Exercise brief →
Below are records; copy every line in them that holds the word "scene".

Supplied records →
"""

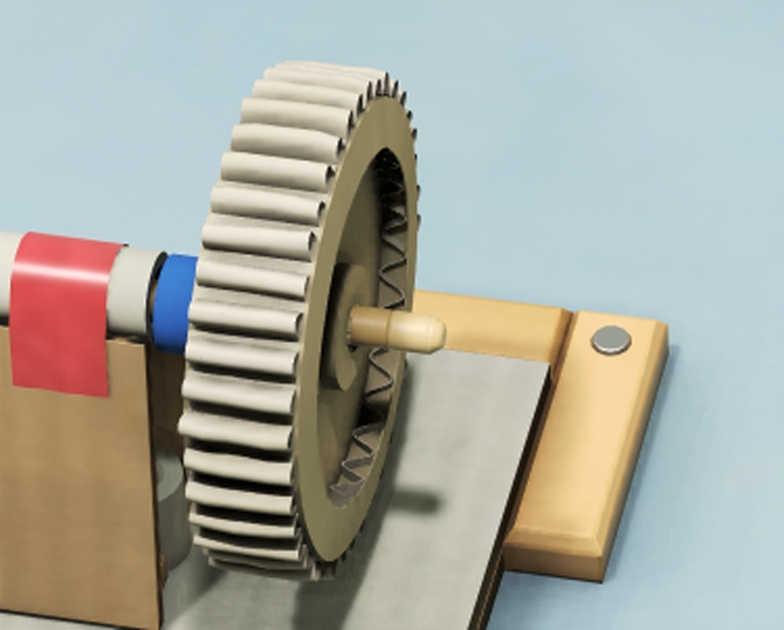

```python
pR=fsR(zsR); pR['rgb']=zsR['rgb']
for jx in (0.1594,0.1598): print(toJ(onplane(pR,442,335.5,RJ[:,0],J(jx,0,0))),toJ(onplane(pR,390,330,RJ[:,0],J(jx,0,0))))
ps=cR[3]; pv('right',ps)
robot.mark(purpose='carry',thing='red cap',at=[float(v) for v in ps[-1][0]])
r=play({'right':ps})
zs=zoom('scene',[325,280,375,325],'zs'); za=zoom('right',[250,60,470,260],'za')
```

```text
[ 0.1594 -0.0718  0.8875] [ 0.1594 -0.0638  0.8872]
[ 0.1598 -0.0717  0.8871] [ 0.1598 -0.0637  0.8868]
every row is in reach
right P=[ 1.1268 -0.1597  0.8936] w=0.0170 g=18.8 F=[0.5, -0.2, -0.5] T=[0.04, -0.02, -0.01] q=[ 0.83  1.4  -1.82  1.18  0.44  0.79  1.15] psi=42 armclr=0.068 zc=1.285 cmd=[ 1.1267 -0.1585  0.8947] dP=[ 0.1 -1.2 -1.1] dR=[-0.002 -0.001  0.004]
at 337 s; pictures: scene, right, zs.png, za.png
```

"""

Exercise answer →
zs=zoom('scene',[325,280,375,325],'zs'); za=zoom('right',[250,60,470,260],'za')
at 337 s; pictures: scene, right, zs.png, za.png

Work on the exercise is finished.